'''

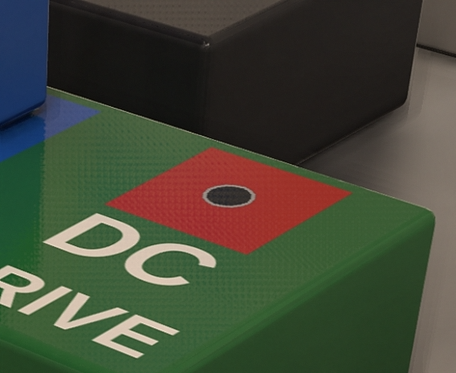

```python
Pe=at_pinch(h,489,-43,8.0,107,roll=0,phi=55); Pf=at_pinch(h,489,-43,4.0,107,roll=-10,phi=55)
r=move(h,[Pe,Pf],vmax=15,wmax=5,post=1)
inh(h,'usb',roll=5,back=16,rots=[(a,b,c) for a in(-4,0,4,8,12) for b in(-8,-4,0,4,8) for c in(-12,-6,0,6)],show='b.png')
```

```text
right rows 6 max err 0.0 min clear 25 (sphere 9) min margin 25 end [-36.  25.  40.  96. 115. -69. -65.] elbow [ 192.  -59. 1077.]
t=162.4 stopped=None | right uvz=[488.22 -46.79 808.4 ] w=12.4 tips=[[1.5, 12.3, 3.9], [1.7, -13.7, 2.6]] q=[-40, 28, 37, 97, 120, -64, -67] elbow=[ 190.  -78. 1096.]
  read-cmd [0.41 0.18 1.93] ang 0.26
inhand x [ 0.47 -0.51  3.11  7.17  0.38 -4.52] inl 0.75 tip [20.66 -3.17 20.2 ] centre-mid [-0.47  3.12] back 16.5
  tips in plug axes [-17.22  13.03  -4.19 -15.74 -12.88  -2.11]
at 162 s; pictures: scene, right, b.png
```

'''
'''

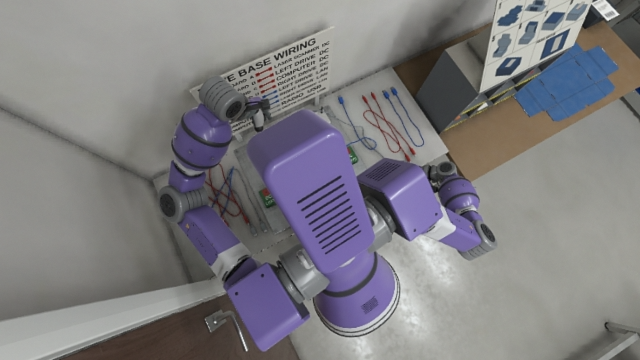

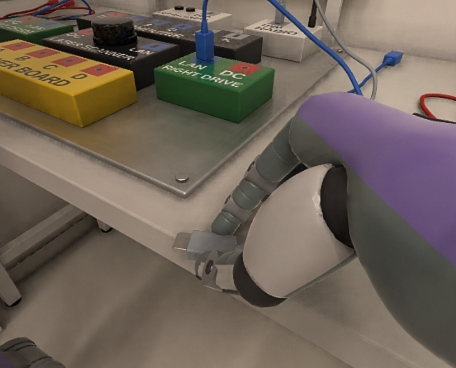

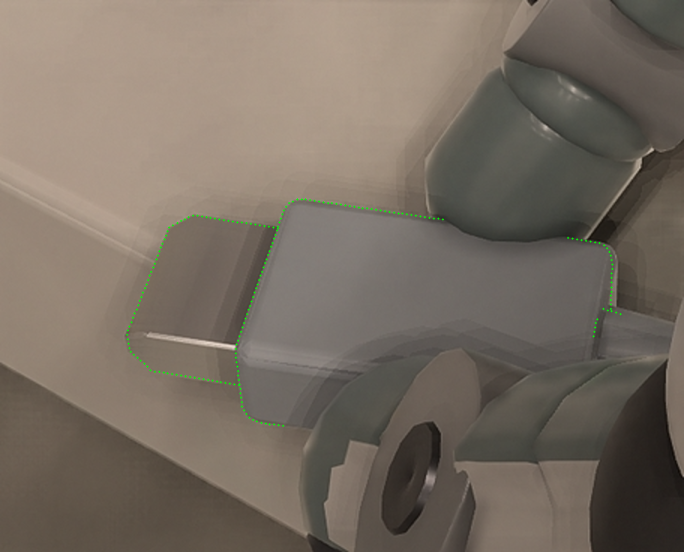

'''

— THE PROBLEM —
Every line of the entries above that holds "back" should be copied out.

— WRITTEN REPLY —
inh(h,'usb',roll=5,back=16,rots=[(a,b,c) for a in(-4,0,4,8,12) for b in(-8,-4,0,4,8) for c in(-12,-6,0,6)],show='b.png')
inhand x [ 0.47 -0.51  3.11  7.17  0.38 -4.52] inl 0.75 tip [20.66 -3.17 20.2 ] centre-mid [-0.47  3.12] back 16.5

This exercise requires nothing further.